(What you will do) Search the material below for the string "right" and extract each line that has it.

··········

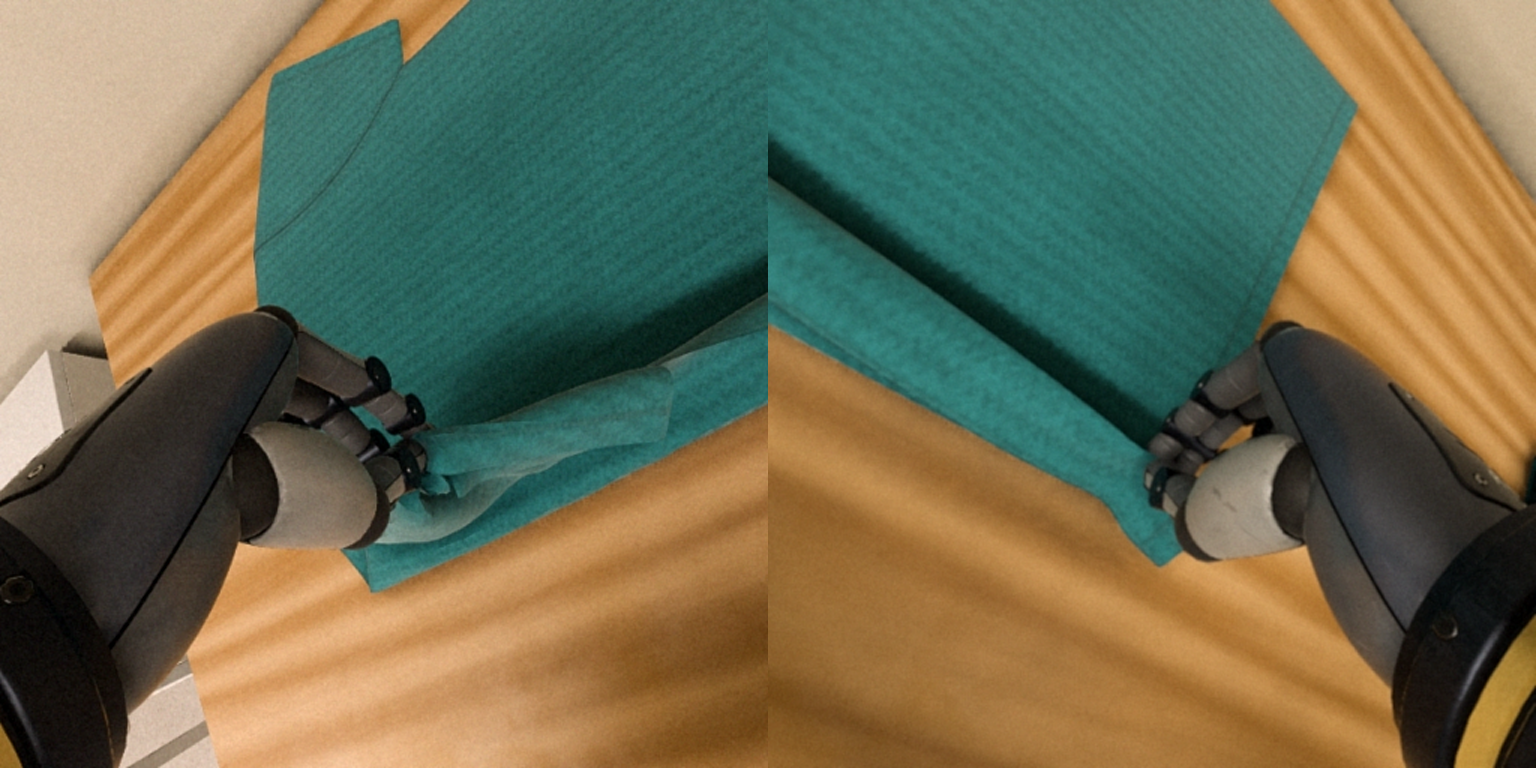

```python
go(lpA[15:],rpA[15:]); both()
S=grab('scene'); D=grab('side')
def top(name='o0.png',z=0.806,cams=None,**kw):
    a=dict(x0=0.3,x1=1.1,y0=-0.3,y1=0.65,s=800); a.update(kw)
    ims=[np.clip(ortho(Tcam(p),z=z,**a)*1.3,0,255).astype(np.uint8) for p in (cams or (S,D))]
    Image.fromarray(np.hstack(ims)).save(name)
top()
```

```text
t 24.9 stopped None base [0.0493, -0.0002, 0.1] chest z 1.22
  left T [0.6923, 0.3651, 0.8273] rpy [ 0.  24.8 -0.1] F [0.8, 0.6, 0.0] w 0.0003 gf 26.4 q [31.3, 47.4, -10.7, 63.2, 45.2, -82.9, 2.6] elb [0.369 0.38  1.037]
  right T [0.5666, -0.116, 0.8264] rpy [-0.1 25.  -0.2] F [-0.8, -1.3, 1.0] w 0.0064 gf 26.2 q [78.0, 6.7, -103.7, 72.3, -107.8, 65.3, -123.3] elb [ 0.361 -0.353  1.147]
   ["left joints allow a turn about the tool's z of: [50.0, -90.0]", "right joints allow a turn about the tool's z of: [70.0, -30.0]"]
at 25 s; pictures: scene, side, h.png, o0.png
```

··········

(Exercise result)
  right T [0.5666, -0.116, 0.8264] rpy [-0.1 25.  -0.2] F [-0.8, -1.3, 1.0] w 0.0064 gf 26.2 q [78.0, 6.7, -103.7, 72.3, -107.8, 65.3, -123.3] elb [ 0.361 -0.353  1.147]
   ["left joints allow a turn about the tool's z of: [50.0, -90.0]", "right joints allow a turn about the tool's z of: [70.0, -30.0]"]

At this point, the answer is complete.